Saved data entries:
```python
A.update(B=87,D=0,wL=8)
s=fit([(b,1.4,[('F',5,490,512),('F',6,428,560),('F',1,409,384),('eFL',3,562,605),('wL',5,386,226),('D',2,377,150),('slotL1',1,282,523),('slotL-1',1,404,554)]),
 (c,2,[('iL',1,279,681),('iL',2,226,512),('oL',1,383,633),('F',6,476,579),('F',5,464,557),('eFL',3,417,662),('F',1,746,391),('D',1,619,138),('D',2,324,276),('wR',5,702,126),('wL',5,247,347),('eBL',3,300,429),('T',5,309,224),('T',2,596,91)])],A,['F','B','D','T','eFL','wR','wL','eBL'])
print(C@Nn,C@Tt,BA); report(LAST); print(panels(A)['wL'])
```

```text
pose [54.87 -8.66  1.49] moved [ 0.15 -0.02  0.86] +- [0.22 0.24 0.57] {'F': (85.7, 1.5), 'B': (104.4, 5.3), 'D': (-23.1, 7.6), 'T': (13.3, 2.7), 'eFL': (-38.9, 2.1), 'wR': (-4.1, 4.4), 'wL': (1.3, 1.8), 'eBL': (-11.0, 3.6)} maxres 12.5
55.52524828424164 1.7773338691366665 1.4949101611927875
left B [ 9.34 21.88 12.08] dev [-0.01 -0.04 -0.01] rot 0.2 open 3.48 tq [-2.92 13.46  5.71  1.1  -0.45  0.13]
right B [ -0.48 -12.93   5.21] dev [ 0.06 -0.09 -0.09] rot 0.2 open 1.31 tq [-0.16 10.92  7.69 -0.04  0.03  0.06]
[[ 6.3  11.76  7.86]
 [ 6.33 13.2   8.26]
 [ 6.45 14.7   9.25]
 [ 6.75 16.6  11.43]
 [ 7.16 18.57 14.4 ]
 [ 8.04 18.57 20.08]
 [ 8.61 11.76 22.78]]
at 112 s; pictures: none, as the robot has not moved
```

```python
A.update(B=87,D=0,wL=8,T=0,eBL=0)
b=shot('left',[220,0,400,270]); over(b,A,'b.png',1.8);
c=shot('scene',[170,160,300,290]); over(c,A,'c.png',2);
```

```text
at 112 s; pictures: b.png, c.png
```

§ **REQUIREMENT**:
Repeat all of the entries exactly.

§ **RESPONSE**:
```python
A.update(B=87,D=0,wL=8)
s=fit([(b,1.4,[('F',5,490,512),('F',6,428,560),('F',1,409,384),('eFL',3,562,605),('wL',5,386,226),('D',2,377,150),('slotL1',1,282,523),('slotL-1',1,404,554)]),
 (c,2,[('iL',1,279,681),('iL',2,226,512),('oL',1,383,633),('F',6,476,579),('F',5,464,557),('eFL',3,417,662),('F',1,746,391),('D',1,619,138),('D',2,324,276),('wR',5,702,126),('wL',5,247,347),('eBL',3,300,429),('T',5,309,224),('T',2,596,91)])],A,['F','B','D','T','eFL','wR','wL','eBL'])
print(C@Nn,C@Tt,BA); report(LAST); print(panels(A)['wL'])
```

```text
pose [54.87 -8.66  1.49] moved [ 0.15 -0.02  0.86] +- [0.22 0.24 0.57] {'F': (85.7, 1.5), 'B': (104.4, 5.3), 'D': (-23.1, 7.6), 'T': (13.3, 2.7), 'eFL': (-38.9, 2.1), 'wR': (-4.1, 4.4), 'wL': (1.3, 1.8), 'eBL': (-11.0, 3.6)} maxres 12.5
55.52524828424164 1.7773338691366665 1.4949101611927875
left B [ 9.34 21.88 12.08] dev [-0.01 -0.04 -0.01] rot 0.2 open 3.48 tq [-2.92 13.46  5.71  1.1  -0.45  0.13]
right B [ -0.48 -12.93   5.21] dev [ 0.06 -0.09 -0.09] rot 0.2 open 1.31 tq [-0.16 10.92  7.69 -0.04  0.03  0.06]
[[ 6.3  11.76  7.86]
 [ 6.33 13.2   8.26]
 [ 6.45 14.7   9.25]
 [ 6.75 16.6  11.43]
 [ 7.16 18.57 14.4 ]
 [ 8.04 18.57 20.08]
 [ 8.61 11.76 22.78]]
at 112 s; pictures: none, as the robot has not moved
```

```python
A.update(B=87,D=0,wL=8,T=0,eBL=0)
b=shot('left',[220,0,400,270]); over(b,A,'b.png',1.8);
c=shot('scene',[170,160,300,290]); over(c,A,'c.png',2);
```

```text
at 112 s; pictures: b.png, c.png
```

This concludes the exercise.